That’s a harmless enough question, but here’s the follow-up: do you wear a smartwatch or fitness tracker on that same wrist?

If you do, then you may want to rethink whether that was a sensible choice after you’ve read about some fascinating research done by a group of scientists from Binghamton University.

As Science Daily reports, researchers from Binghamton University and the Stevens Institute of Technology have been looking at ways in which the sensors in wearable technology could potentially help hackers crack our private PIN codes and passwords.

In a paper entitled “Friend or Foe?: Your Wearable Devices Reveal Your Personal PIN” the researchers describe how they were able to record minute fine-grained movements from the sensors embedded in wearable fitness tracking devices and then – with the aid of a computer algorithm – determine the likely PIN code or security password entered:

“In this work, we show that a wearable device can be exploited to discriminate mm-level distances and directions of the user’s fine-grained hand movements, which enable attackers to reproduce the trajectories of the user’s hand and further to recover the secret key entries. In particular, our system confirms the possibility of using embedded sensors in wearable devices, i.e., accelerometers, gyroscopes, and magnetometers, to derive the moving distance of the user’s hand between consecutive key entries regardless of the pose of the hand. Our Backward PIN-Sequence Inference algorithm exploits the inherent physical constraints between key entries to infer the complete user key entry sequence.”

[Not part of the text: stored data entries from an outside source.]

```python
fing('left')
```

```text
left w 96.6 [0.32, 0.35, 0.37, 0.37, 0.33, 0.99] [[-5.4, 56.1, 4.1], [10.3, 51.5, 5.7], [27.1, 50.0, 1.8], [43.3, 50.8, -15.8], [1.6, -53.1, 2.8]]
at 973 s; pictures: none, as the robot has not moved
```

According to Yan Wang, an assistant professor of computer science within Binghamton University and a co-author of the study, they were able to crack private PIN codes with 80% accuracy on the first attempt, and with more than 90% accuracy after three tries:

“To our knowledge [this] is the first technique that reveals personal PINs leveraging wearable devices without the need for labeled training data and contextual information.”

It certainly sounds impressive, but how would a bad actor put such a sophisticated attack into practice?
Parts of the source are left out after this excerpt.